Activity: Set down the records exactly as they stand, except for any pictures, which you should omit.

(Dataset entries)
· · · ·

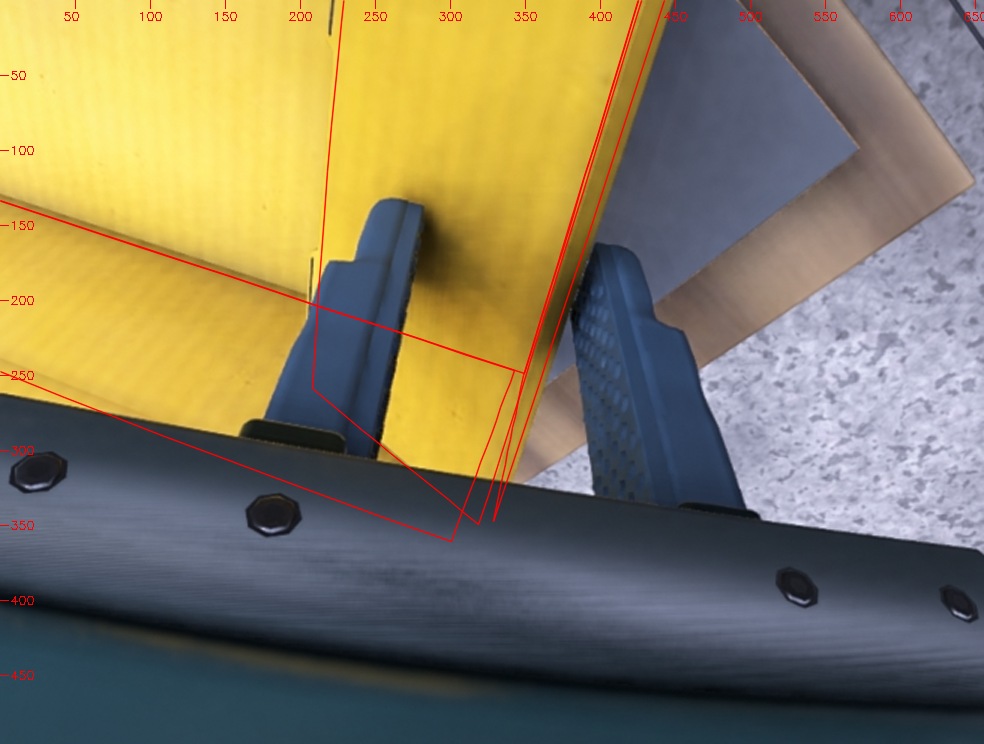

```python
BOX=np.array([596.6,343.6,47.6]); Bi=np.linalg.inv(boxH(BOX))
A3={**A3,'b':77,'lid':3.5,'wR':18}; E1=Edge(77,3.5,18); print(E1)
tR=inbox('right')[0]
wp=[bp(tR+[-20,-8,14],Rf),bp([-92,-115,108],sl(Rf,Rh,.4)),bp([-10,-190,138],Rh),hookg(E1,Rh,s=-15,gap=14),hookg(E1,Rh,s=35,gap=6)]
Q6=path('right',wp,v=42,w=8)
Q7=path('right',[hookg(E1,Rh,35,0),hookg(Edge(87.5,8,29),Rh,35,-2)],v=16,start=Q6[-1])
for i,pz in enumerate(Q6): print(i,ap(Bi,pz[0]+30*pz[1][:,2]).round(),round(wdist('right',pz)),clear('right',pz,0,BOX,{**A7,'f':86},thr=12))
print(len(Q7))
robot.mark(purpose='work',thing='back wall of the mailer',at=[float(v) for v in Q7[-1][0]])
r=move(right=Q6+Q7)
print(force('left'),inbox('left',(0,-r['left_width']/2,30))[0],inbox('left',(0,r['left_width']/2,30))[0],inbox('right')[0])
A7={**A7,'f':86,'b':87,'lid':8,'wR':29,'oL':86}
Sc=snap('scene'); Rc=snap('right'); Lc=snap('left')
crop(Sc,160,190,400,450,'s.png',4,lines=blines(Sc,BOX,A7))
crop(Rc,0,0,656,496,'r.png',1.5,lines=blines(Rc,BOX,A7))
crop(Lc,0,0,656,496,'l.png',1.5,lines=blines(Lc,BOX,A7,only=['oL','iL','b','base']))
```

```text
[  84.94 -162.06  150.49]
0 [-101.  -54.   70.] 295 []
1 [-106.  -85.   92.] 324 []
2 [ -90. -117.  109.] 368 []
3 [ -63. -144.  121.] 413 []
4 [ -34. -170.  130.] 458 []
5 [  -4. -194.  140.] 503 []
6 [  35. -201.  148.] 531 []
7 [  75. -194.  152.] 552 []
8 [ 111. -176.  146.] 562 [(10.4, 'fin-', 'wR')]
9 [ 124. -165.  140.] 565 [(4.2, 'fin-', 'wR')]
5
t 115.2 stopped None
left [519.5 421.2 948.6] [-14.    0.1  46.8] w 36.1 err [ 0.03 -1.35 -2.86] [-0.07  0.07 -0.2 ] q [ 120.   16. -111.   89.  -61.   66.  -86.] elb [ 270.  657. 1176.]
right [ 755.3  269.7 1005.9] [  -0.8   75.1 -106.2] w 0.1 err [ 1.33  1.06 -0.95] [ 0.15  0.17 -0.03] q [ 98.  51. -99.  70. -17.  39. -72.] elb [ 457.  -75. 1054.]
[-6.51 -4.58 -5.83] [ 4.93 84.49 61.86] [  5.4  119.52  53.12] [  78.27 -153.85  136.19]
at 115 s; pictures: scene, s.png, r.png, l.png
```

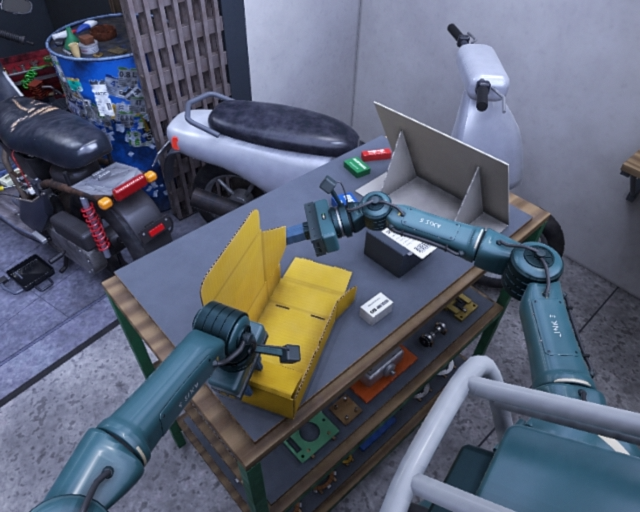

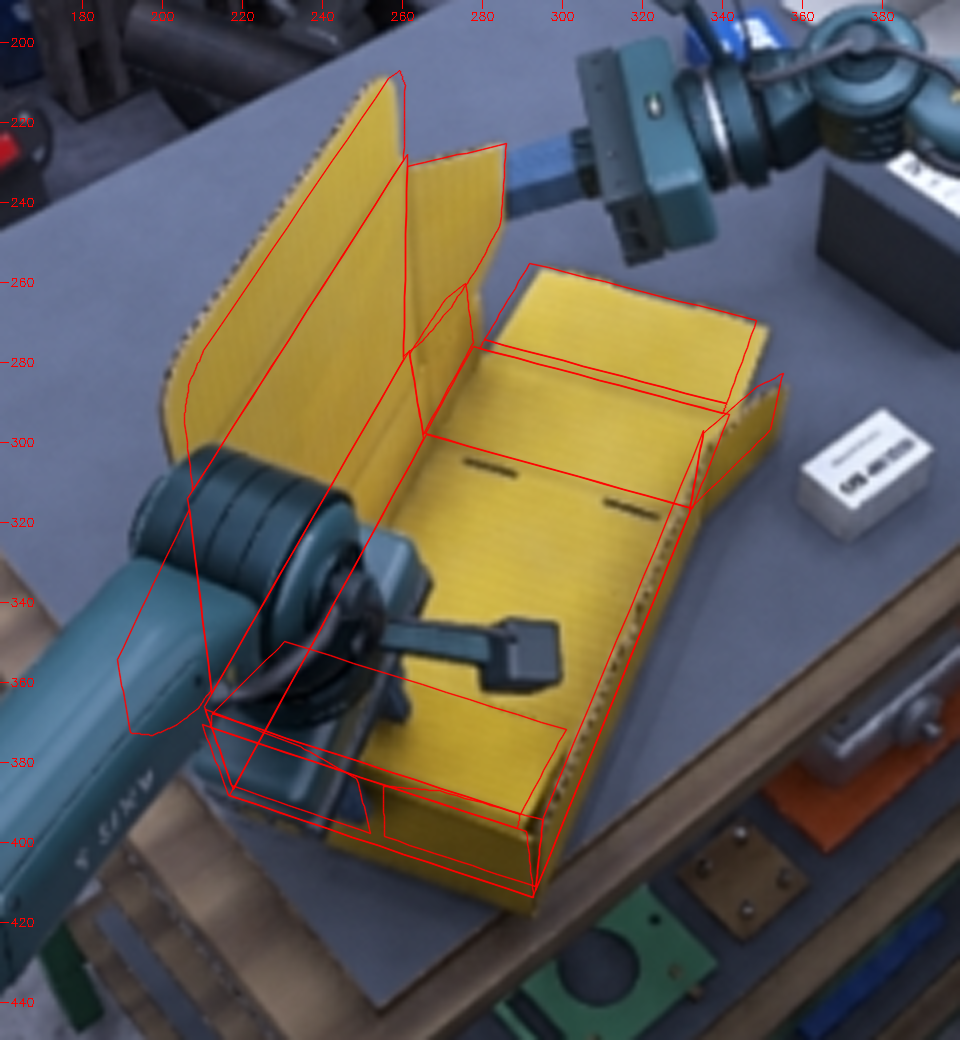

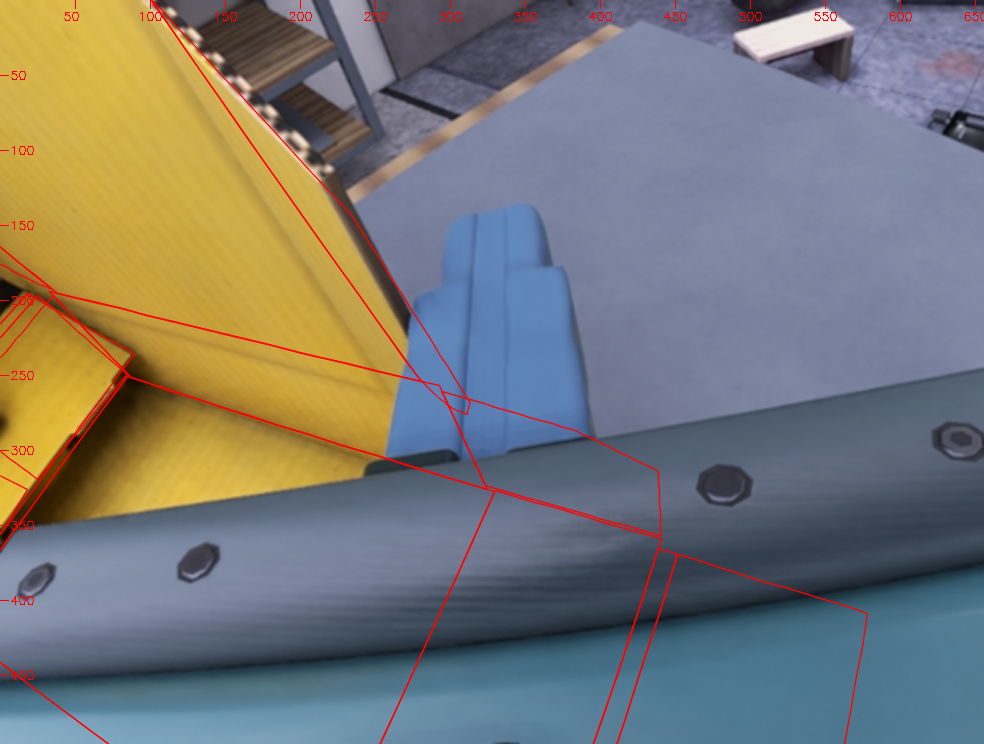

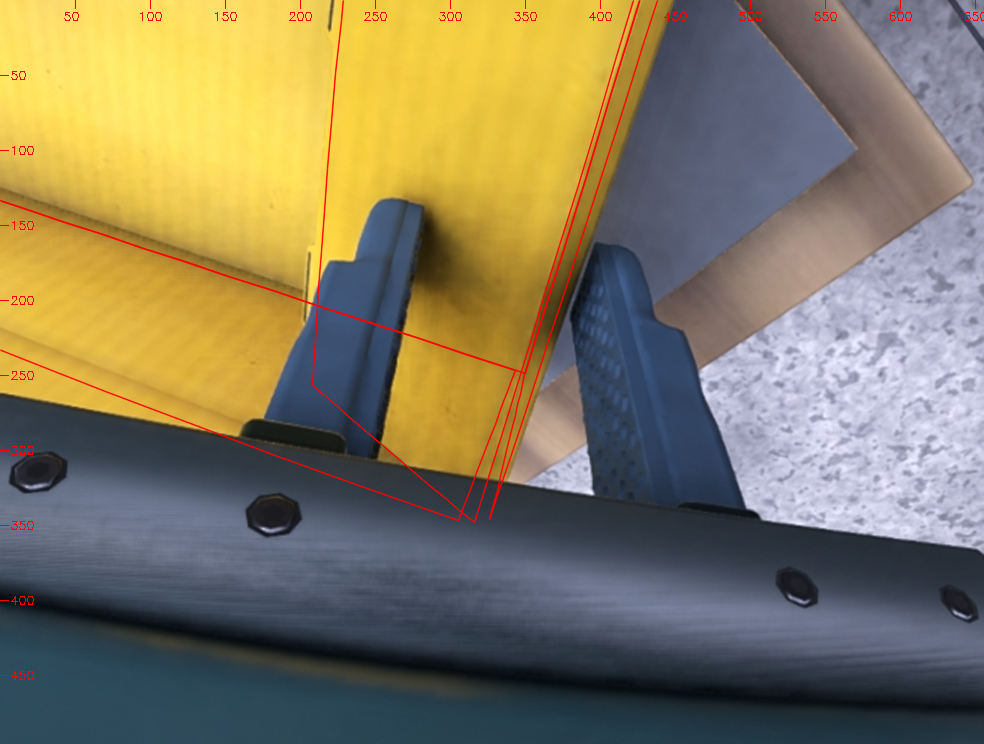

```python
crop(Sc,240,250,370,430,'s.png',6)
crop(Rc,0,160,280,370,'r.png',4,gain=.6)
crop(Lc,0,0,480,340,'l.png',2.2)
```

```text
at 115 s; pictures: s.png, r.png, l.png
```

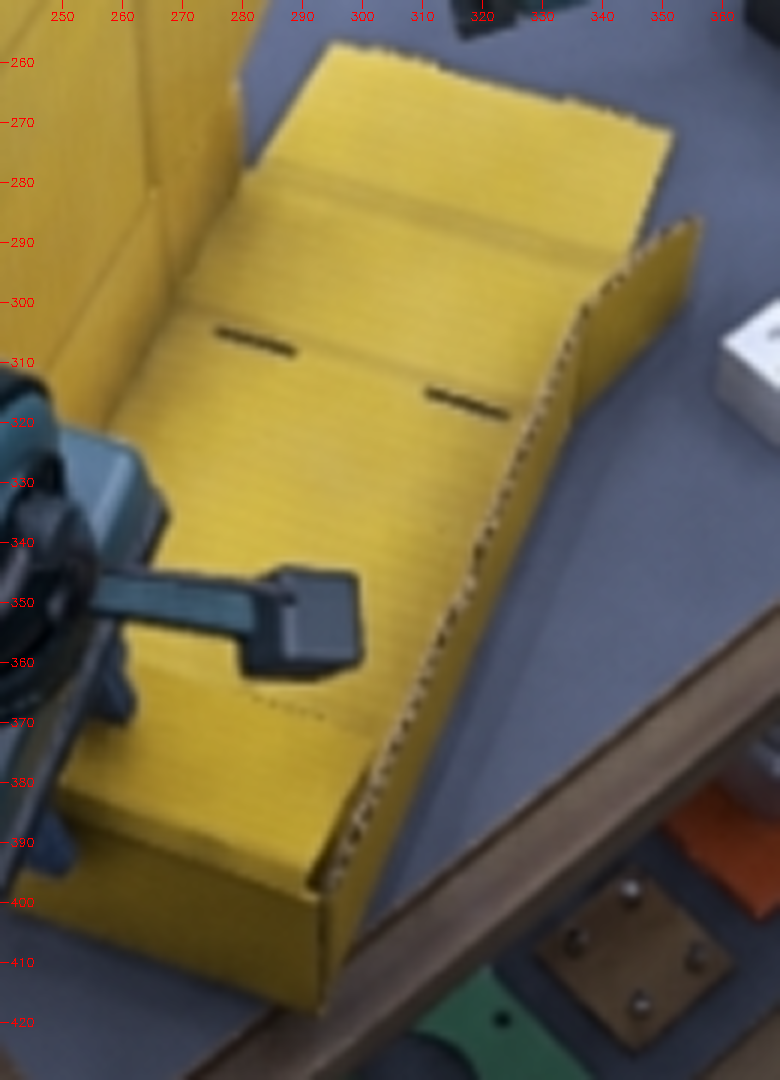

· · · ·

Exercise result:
```python
BOX=np.array([596.6,343.6,47.6]); Bi=np.linalg.inv(boxH(BOX))
A3={**A3,'b':77,'lid':3.5,'wR':18}; E1=Edge(77,3.5,18); print(E1)
tR=inbox('right')[0]
wp=[bp(tR+[-20,-8,14],Rf),bp([-92,-115,108],sl(Rf,Rh,.4)),bp([-10,-190,138],Rh),hookg(E1,Rh,s=-15,gap=14),hookg(E1,Rh,s=35,gap=6)]
Q6=path('right',wp,v=42,w=8)
Q7=path('right',[hookg(E1,Rh,35,0),hookg(Edge(87.5,8,29),Rh,35,-2)],v=16,start=Q6[-1])
for i,pz in enumerate(Q6): print(i,ap(Bi,pz[0]+30*pz[1][:,2]).round(),round(wdist('right',pz)),clear('right',pz,0,BOX,{**A7,'f':86},thr=12))
print(len(Q7))
robot.mark(purpose='work',thing='back wall of the mailer',at=[float(v) for v in Q7[-1][0]])
r=move(right=Q6+Q7)
print(force('left'),inbox('left',(0,-r['left_width']/2,30))[0],inbox('left',(0,r['left_width']/2,30))[0],inbox('right')[0])
A7={**A7,'f':86,'b':87,'lid':8,'wR':29,'oL':86}
Sc=snap('scene'); Rc=snap('right'); Lc=snap('left')
crop(Sc,160,190,400,450,'s.png',4,lines=blines(Sc,BOX,A7))
crop(Rc,0,0,656,496,'r.png',1.5,lines=blines(Rc,BOX,A7))
crop(Lc,0,0,656,496,'l.png',1.5,lines=blines(Lc,BOX,A7,only=['oL','iL','b','base']))
```

```text
[  84.94 -162.06  150.49]
0 [-101.  -54.   70.] 295 []
1 [-106.  -85.   92.] 324 []
2 [ -90. -117.  109.] 368 []
3 [ -63. -144.  121.] 413 []
4 [ -34. -170.  130.] 458 []
5 [  -4. -194.  140.] 503 []
6 [  35. -201.  148.] 531 []
7 [  75. -194.  152.] 552 []
8 [ 111. -176.  146.] 562 [(10.4, 'fin-', 'wR')]
9 [ 124. -165.  140.] 565 [(4.2, 'fin-', 'wR')]
5
t 115.2 stopped None
left [519.5 421.2 948.6] [-14.    0.1  46.8] w 36.1 err [ 0.03 -1.35 -2.86] [-0.07  0.07 -0.2 ] q [ 120.   16. -111.   89.  -61.   66.  -86.] elb [ 270.  657. 1176.]
right [ 755.3  269.7 1005.9] [  -0.8   75.1 -106.2] w 0.1 err [ 1.33  1.06 -0.95] [ 0.15  0.17 -0.03] q [ 98.  51. -99.  70. -17.  39. -72.] elb [ 457.  -75. 1054.]
[-6.51 -4.58 -5.83] [ 4.93 84.49 61.86] [  5.4  119.52  53.12] [  78.27 -153.85  136.19]
at 115 s; pictures: scene, s.png, r.png, l.png
```





```python
crop(Sc,240,250,370,430,'s.png',6)
crop(Rc,0,160,280,370,'r.png',4,gain=.6)
crop(Lc,0,0,480,340,'l.png',2.2)
```

```text
at 115 s; pictures: s.png, r.png, l.png
```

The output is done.